Former Fed Governor Randall Kroszner told Yahoo Finance that suggested measures on paring back regulations like the global-systemically important bank (G-SIB) surcharge or the liquidity coverage ratio would be helpful as banks try to support the economy through the coronavirus concerns.

“That’s key: they’ve got to give confidence to the banks that the Fed is serious and that it’s okay for the banks to be doing a little bit more lending now, especially to small and medium sized enterprises,” Kroszner said. Kroszner served as a Fed governor between 2006 and 2009, during which he chaired the Fed’s committee on supervision and regulation.

Former Federal Deposit Insurance Corp. Chair Sheila Bair wrote in Yahoo Finance Wednesday that regulatory relief can be justified during times of stress, since banks need to be free to lend in order to counteract the negative economic consequences.

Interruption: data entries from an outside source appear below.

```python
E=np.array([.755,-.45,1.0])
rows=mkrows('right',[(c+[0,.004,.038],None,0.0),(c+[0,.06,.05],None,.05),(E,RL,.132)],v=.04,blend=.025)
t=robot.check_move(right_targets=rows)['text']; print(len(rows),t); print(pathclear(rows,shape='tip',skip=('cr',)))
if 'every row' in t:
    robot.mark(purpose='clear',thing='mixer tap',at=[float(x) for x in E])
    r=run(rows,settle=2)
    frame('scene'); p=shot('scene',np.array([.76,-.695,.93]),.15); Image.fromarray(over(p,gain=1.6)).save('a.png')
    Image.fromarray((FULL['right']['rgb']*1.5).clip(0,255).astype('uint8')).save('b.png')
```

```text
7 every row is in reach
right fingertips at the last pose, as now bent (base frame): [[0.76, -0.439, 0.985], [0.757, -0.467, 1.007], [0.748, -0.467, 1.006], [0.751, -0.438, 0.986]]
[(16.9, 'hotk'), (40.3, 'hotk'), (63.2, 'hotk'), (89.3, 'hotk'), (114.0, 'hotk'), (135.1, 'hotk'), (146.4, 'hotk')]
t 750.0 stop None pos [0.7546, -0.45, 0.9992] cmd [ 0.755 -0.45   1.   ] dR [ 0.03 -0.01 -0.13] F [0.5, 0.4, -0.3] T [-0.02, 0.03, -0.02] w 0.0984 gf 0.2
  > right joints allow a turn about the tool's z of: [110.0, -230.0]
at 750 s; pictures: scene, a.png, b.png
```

But Bair worries of “unnecessary and dangerous loosening of rules — rules that are designed to keep the financial system safe and stable in times like these.”

Capital and Liquidity

The regulations in question generally concern two key principles in banking: capital and liquidity.

Bank capital is broadly defined as assets minus liabilities and measures the loss-absorbing equity that a firm can rely on in possible distress. Liquidity, meanwhile, generally measures the ease by which a bank can unwind its assets into cash.

On capital, BofA writes that the Fed can ease the calculation of the G-SIB surcharge, an added capital requirement on the eight largest U.S. banks. The size of the surcharge is unique to each bank, but BofA writes that the Fed can recalibrate the calculation of the G-SIB surcharge without impacting capital strength.